Thomas Tuchel doesn't love the hydration breaks. He'll take them — he's a coach, free timeouts are free timeouts — but he's honest enough to admit they're doing something uncomfortable to the game he loves.
"It interrupts and changes the identity of the football match, much more than I thought," the England manager said ahead of Tuesday's Group L clash with Ghana in Boston. For a coach usually careful with his words in press conferences, that's a pointed critique.
Four quarters, not two halves
FIFA mandated three-minute hydration breaks at the midpoint of each half across the entire tournament — every game, regardless of conditions. The logic was fairness and uniformity. The effect, as Tuchel sees it, is something closer to American football than the sport that grew up around continuous play.
"It breaks the match almost in four quarters," he said. "And I think it changes the characteristic of the match more than I thought."
He's not wrong. Momentum is one of football's defining forces — a pressing side building pressure, a team weathering a storm, a goalkeeper finding his rhythm. The hydration break cuts all of that dead every 22-odd minutes. It's a reset button nobody asked for.
The criticism from purists has been sharp, and the commercial angle isn't subtle. Over two minutes of stoppage time that just happens to align with broadcaster ad slots. Critics have been calling it out since the tournament started, and Tuchel is now the highest-profile voice adding weight to that argument.

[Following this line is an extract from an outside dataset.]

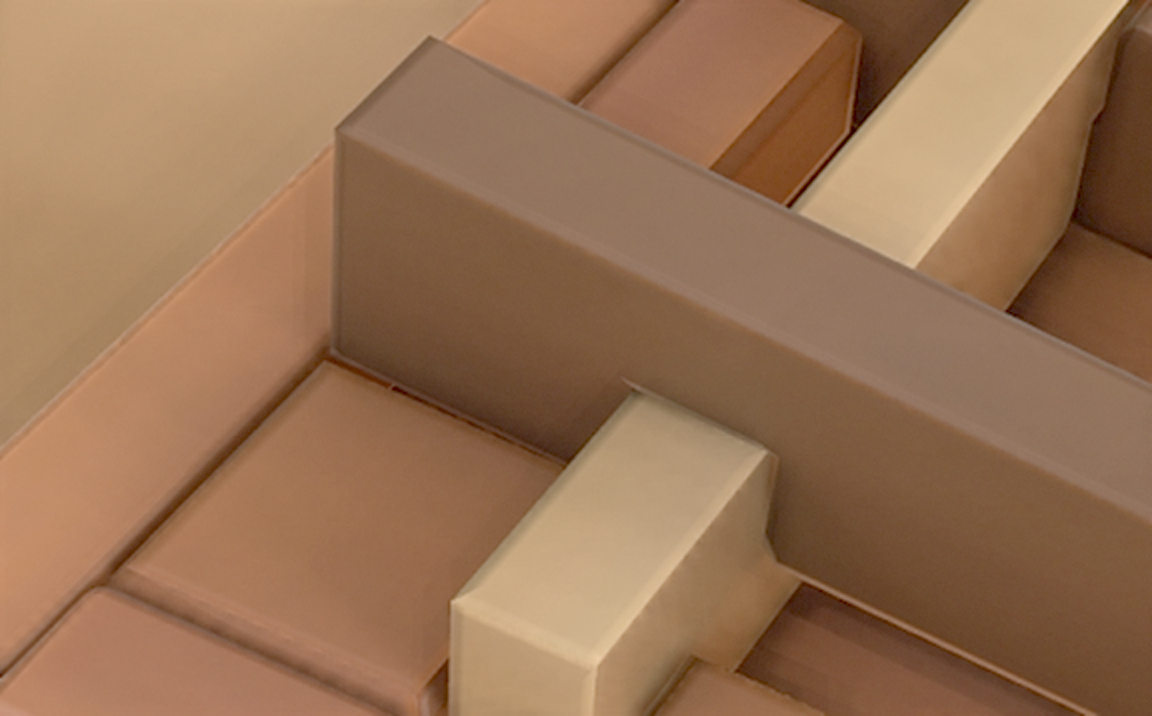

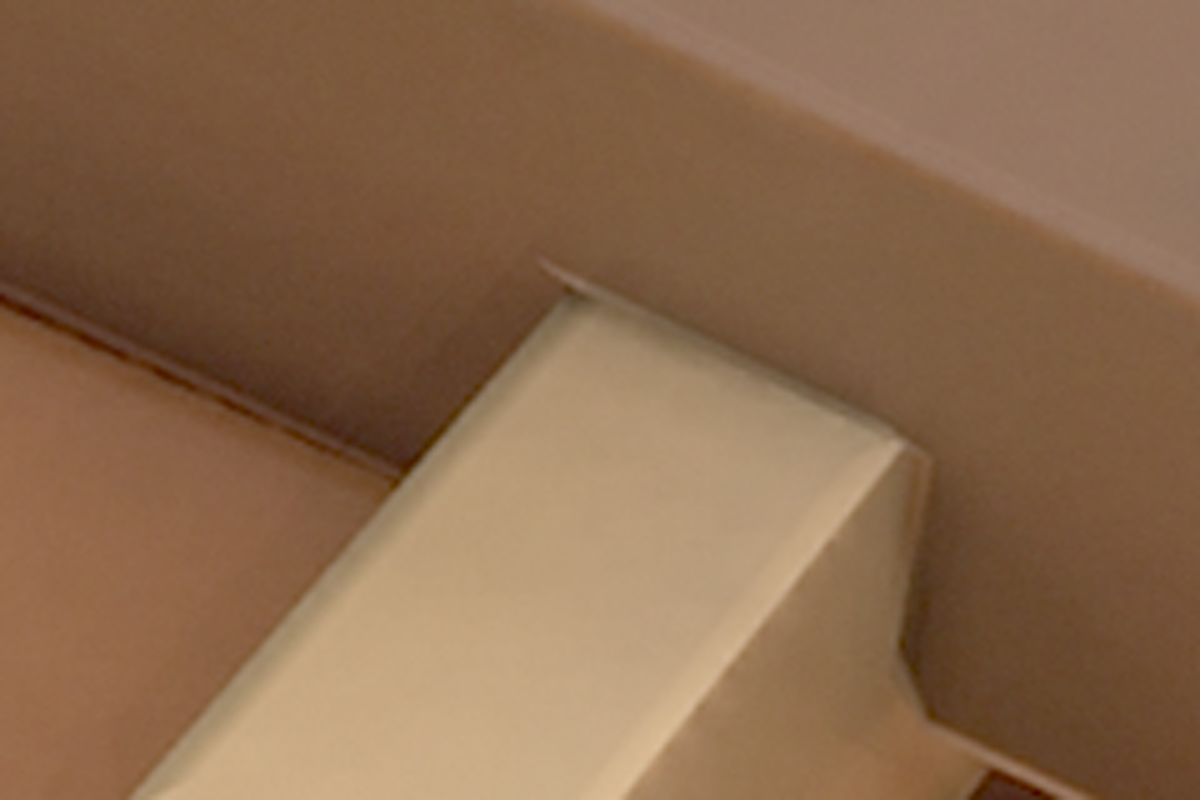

Not exactly a heatwave in Boston
The timing makes the policy look even more awkward. Temperatures in the Boston area on Tuesday aren't expected to crack 20 degrees Celsius. The players will be fine. The mandatory break will still happen.
That's the contradiction at the heart of FIFA's decision — a blanket rule designed for Phoenix and Miami heat applied equally to a cool New England evening. Uniform, yes. Necessary, no.
Tuchel put it simply: "I like football more when it's played in one go, in one half, because it builds a momentum." England's gameplan against Ghana will be shaped partly around that broken rhythm whether he likes it or not.